Résultats de trafic Juillet 2018
Ils insistent les bougres !

A l’occasion de l’information « Trafic mois de juillet 2018 » produite par la direction, nous pouvons lire dans les commentaires des « Faits marquants » que :
« La capacité du Groupe a augmenté de +1,4% par rapport à juillet 2017, - 1,1% par rapport aux prévisions, principalement en raison d’irrégularités temporaires de planification liées aux retards de formations pilotes consécutifs aux grèves ». Fermez le ban.
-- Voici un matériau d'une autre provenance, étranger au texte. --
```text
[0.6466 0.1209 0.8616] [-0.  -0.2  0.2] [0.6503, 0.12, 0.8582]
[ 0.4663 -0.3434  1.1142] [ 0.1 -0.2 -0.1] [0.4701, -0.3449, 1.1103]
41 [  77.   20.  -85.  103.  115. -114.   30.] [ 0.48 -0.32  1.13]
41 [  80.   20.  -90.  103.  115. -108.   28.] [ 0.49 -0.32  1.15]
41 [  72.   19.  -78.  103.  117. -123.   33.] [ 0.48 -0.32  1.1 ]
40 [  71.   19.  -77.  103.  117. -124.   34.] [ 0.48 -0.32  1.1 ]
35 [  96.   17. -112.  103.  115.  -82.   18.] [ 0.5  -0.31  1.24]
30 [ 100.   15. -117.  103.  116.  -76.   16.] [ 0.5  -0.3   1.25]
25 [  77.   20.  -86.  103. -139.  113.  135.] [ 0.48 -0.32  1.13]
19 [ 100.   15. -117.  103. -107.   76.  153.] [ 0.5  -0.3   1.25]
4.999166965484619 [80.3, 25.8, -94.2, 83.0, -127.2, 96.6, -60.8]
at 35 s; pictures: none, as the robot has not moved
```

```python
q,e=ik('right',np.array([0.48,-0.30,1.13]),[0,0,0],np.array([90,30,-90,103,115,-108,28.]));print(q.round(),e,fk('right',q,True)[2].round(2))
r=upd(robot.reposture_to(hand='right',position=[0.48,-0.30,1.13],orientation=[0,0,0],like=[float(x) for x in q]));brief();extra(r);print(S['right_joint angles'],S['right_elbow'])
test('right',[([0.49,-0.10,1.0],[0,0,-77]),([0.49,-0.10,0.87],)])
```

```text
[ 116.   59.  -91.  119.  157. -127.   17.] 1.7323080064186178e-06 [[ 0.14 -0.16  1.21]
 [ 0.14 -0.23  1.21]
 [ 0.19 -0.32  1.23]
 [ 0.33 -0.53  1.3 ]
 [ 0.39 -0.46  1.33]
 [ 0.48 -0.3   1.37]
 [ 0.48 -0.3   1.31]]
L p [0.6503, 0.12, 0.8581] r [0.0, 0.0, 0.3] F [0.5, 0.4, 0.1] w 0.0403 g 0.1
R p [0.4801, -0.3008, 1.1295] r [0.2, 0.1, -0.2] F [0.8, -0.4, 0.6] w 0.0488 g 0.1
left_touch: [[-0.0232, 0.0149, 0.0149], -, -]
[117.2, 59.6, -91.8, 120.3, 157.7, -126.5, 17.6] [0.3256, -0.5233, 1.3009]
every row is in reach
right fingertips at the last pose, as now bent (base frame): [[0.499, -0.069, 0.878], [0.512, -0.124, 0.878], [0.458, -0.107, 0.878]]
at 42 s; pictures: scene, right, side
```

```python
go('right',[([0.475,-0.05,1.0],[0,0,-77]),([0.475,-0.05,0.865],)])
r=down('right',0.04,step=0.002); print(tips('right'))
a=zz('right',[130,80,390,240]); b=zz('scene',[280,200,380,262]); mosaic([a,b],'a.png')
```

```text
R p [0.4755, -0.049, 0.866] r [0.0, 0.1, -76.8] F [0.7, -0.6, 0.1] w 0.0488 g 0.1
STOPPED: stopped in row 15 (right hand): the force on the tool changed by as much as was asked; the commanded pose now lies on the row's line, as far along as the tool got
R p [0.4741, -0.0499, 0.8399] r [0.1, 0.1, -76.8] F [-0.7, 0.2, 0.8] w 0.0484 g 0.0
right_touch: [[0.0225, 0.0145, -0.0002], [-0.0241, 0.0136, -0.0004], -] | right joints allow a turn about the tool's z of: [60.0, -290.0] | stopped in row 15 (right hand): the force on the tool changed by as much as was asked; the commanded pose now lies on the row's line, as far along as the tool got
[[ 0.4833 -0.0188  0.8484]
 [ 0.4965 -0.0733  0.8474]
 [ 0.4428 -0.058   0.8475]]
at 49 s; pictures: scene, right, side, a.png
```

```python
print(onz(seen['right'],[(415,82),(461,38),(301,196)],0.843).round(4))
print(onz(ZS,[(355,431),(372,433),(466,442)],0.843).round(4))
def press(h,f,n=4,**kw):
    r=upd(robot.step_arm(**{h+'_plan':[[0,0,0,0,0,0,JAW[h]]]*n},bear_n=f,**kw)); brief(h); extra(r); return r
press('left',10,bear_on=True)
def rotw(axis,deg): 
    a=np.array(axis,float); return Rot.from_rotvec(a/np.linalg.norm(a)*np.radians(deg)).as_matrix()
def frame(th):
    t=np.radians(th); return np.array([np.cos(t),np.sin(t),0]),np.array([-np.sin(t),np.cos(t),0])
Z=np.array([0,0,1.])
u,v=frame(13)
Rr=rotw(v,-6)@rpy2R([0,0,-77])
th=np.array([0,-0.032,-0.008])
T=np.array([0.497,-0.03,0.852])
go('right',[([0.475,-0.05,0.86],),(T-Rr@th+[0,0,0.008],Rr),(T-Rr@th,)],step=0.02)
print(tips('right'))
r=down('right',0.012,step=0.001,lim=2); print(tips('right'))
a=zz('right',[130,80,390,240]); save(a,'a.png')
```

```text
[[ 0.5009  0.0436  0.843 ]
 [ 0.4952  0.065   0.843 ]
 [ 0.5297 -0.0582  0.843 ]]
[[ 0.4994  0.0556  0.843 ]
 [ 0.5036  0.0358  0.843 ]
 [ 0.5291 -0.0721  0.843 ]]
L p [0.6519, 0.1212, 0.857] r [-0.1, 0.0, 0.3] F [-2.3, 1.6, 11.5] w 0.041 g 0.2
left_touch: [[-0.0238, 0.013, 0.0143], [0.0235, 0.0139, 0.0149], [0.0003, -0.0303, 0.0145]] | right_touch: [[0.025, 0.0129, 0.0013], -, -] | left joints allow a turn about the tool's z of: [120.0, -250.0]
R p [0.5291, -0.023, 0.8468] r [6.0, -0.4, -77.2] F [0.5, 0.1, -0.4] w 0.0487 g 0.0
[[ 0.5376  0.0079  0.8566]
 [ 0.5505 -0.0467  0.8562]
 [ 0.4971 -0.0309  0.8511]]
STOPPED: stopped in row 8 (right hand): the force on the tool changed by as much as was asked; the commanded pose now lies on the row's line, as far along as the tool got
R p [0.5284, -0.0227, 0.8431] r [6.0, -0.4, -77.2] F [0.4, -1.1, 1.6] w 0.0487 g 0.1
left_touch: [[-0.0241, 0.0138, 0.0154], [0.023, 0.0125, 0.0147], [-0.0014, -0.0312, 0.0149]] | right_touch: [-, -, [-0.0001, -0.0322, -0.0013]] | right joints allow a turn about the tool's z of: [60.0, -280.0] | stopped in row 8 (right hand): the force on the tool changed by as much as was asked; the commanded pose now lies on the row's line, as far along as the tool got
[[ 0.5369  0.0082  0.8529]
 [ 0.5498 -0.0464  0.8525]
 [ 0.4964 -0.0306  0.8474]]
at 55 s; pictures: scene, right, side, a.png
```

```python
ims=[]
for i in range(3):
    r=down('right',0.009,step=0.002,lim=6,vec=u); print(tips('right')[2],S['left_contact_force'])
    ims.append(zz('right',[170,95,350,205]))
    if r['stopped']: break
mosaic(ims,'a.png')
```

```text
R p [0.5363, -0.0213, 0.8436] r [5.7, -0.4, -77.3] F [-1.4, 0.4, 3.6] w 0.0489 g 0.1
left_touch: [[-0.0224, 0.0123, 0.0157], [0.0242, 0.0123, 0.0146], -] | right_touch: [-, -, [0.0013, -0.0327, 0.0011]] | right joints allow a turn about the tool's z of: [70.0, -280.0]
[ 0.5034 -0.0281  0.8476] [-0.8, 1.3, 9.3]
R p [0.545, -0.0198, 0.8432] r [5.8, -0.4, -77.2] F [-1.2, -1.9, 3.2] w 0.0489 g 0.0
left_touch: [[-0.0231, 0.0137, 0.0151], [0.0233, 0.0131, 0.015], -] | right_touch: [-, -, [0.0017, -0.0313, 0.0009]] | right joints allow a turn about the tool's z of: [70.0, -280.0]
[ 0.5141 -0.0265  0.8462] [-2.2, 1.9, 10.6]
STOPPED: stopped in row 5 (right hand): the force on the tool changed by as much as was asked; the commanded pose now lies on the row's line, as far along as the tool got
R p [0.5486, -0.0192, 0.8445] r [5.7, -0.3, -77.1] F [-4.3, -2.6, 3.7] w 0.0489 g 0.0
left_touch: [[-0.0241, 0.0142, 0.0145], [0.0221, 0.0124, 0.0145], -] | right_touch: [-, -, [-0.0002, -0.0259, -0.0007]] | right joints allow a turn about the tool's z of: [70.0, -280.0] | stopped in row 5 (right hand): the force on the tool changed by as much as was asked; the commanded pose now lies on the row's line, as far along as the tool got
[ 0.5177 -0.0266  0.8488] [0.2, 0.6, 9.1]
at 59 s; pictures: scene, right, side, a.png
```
Outre le fait que la direction s’enfonce dans son déni sur les raisons ayant conduit au fiasco de notre exploitation estivale (la faute à la grève et aux pilotes... mais absolument pas aux perpétuelles politiques de contraction des coûts et à leur incompétence à anticiper la reprise tant en terme d’avions que de personnels)... les SKO entre AF et KLM poursuivent leur dérive en défaveur d’AF !

SKO LC AF - Juillet 18 (cumul 1 an) => +0,9% (+0,7%)
SKO LC KLM => +2,1% (+3,9%)

SKO AF/HOP MC => +2,7% (-2%)
SKO KLM/KLC => -0,3% (+3,2%)

Et malgré cette politique de transfert d’activité néfaste concoctée par notre direction, les salariés d’Air France, en particulier les pilotes, réussissent à préserver notre Sécurité des Vols et continuent à créer de la richesse. En effet, MALGRE les conséquences des plans industriels successifs concoctés par les petits génies de la finance du siège, tous basés sur une vision uniquement comptable et financière étriquée incapable de prise de recul (telle la compréhension que le paramètre social s’IMPOSE désormais comme un PREALABLE incontournable à toute perspective), la ligne continue de passer. Même si c’est au prix d’une fatigue certaine dont la canicule ou la grève ne sont pas les seules explications cher monsieur le Directeur-Général adjoint Economie et Finances, M Verspyck !
En effet, ce dernier n’a-t-il pas amèrement commenté, le mois dernier, les résultats (de la même teinte) du second trimestre 2018 assortis de ceux du premier semestre ?

La réponse est oui  !

Selon notre sombre « analyste », les diverses baisses (louées d’ailleurs par des envolées du cours de l’action et des commentaires dithyrambiques chez les médias habituels pourfendeurs des pilotes « gréviculteurs ») par rapport au budget (offre, recettes ou NPS) sont toutes imputables à la grève. Pas à l’aboutissement du cumul d’exaspération né de l’enchainement de toujours les mêmes plans industriels « géniaux » faits de gains de 20% de productivité, d’externalisation, de baisse du prix du travail et de dégradation des conditions de celui-ci ! Effectif exsangue, matériel éreinté et personnel écœuré (en termes de RPS, le « désengagement » d’un personnel démotivé est particulièrement est synonyme de performance très dégradée...) ne sont pas même un motif d’examen ! Pas une allusion !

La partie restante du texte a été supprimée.